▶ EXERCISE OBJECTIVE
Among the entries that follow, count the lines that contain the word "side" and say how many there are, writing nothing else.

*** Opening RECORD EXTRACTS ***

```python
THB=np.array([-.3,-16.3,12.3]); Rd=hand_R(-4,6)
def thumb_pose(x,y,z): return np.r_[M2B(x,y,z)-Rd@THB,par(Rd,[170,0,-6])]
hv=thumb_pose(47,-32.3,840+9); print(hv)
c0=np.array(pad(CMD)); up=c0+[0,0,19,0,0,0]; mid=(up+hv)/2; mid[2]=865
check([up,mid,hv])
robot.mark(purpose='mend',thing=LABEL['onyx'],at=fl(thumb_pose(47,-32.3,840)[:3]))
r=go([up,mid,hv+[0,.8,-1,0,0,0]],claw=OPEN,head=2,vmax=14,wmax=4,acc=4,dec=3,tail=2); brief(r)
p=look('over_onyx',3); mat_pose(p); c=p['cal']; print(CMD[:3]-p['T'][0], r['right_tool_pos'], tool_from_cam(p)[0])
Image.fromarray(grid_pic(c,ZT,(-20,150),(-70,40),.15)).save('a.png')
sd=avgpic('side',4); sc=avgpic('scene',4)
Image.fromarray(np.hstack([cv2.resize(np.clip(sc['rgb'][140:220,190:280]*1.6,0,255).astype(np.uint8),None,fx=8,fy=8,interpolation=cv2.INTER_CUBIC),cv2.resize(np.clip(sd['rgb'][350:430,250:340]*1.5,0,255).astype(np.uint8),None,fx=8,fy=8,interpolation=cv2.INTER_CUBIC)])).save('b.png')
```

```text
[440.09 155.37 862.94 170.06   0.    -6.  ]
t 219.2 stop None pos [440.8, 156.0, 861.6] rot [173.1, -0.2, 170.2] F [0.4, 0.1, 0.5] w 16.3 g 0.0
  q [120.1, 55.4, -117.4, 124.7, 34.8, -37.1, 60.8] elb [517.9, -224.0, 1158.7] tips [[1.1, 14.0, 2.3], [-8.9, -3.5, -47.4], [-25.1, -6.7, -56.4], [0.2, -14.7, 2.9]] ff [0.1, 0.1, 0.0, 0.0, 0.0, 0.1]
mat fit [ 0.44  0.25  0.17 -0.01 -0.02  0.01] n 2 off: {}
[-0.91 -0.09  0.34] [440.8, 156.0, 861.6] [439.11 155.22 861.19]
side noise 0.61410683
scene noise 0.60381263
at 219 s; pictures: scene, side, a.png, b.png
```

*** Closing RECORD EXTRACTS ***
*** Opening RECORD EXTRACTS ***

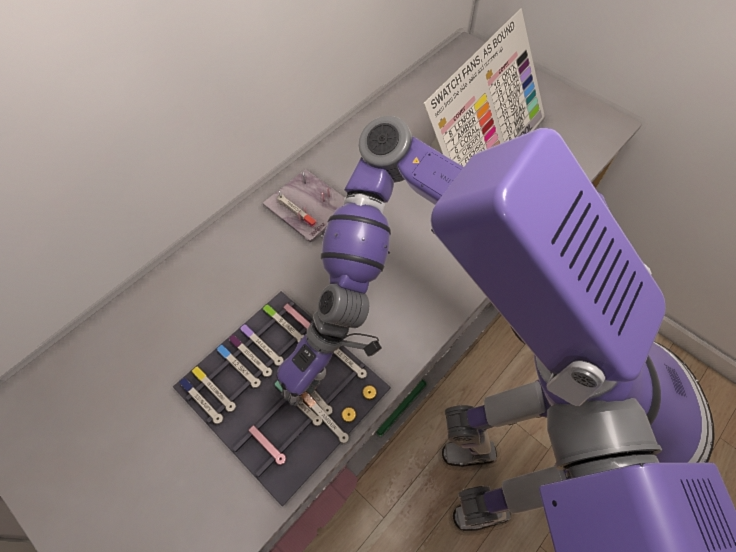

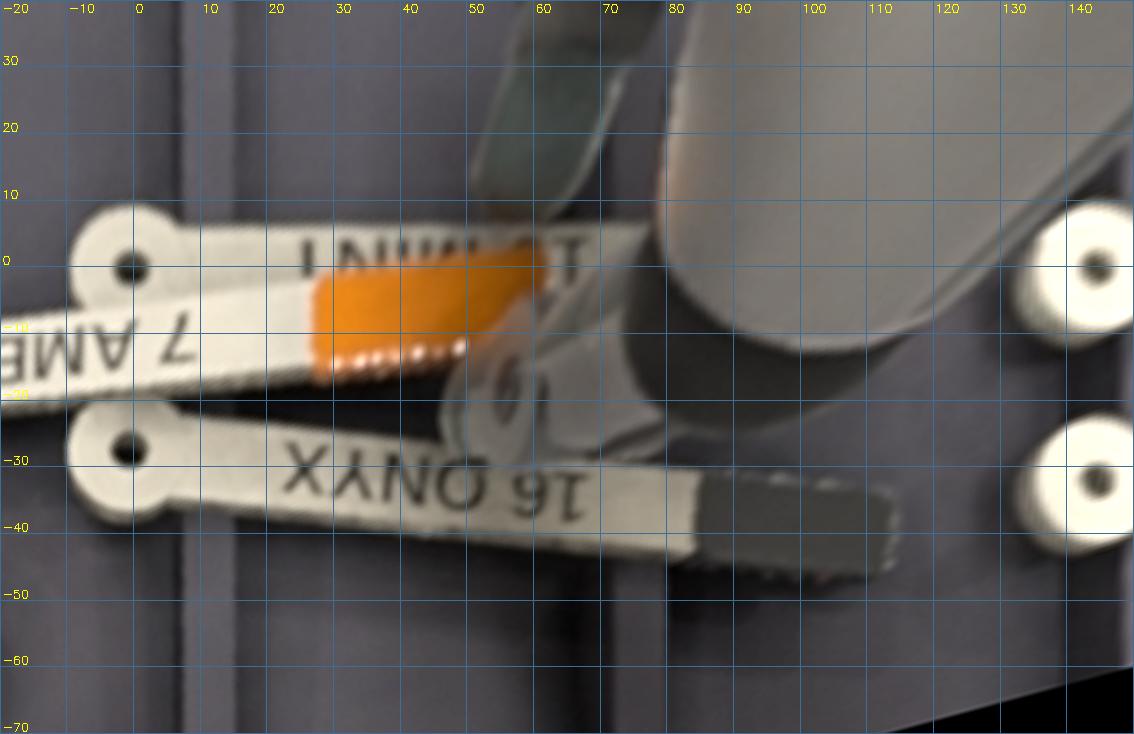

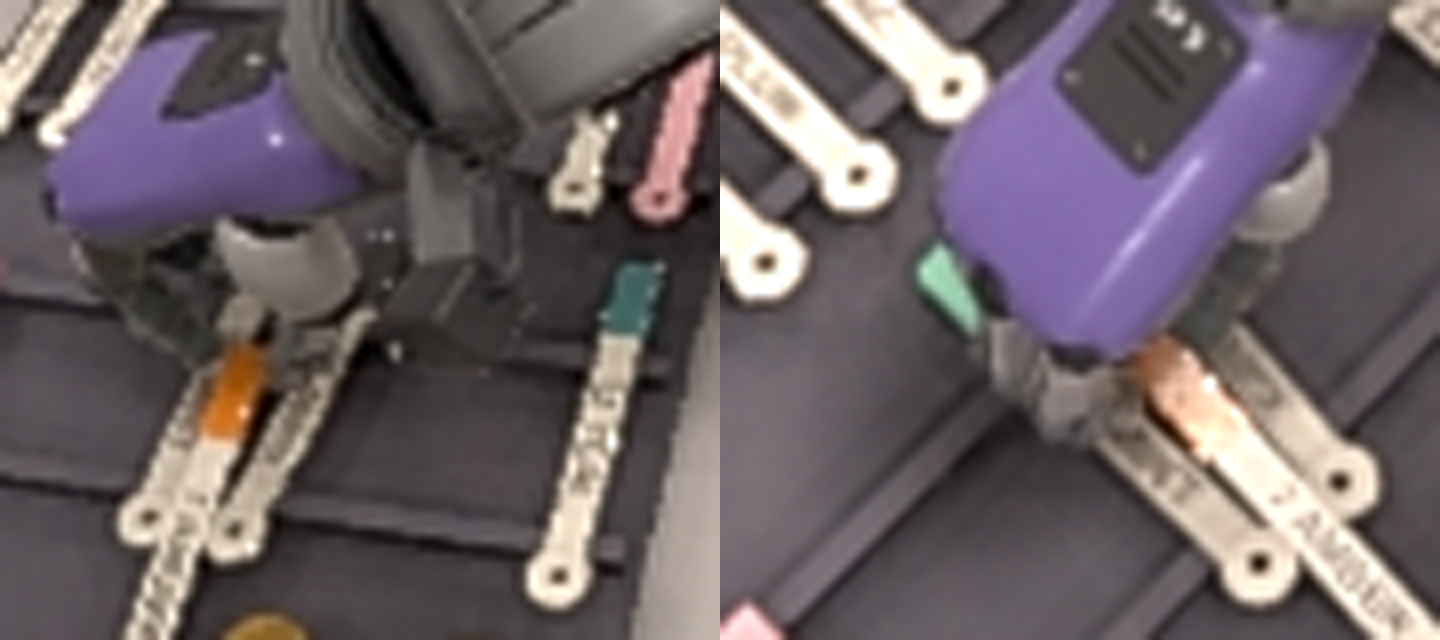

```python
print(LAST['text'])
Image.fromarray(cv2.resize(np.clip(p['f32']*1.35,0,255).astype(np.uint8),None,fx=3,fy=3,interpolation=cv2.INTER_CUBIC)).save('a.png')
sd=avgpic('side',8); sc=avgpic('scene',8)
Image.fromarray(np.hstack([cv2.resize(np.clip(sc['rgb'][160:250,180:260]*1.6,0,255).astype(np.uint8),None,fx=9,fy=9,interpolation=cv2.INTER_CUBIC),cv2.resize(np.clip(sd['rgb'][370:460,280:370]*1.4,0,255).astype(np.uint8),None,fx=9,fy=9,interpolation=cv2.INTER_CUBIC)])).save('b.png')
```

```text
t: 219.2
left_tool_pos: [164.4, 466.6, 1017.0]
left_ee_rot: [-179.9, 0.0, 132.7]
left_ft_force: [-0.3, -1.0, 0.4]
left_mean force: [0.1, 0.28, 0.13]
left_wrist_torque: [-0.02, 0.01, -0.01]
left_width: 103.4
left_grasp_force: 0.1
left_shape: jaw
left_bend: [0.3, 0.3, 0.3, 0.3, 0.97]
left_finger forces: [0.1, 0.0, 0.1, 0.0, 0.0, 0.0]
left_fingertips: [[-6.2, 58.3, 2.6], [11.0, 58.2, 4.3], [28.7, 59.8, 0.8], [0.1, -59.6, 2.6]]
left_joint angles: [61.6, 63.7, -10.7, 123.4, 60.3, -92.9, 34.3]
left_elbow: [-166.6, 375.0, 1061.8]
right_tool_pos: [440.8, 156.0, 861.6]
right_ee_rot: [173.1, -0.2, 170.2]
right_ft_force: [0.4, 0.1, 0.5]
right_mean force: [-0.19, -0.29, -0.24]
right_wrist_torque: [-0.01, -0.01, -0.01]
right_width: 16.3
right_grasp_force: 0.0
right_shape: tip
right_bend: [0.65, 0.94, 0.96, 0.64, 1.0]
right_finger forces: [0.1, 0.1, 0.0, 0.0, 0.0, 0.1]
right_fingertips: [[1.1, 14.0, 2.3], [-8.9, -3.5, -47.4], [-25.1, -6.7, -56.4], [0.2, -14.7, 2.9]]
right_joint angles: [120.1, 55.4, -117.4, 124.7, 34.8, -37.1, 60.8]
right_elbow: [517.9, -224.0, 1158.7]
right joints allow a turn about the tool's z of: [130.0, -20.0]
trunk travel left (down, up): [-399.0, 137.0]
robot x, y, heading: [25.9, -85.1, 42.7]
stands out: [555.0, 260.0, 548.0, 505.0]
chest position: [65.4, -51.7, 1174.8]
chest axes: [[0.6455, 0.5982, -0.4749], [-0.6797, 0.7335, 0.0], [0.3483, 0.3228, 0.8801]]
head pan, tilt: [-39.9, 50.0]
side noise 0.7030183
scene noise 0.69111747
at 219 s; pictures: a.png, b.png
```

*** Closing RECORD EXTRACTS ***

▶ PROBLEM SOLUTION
5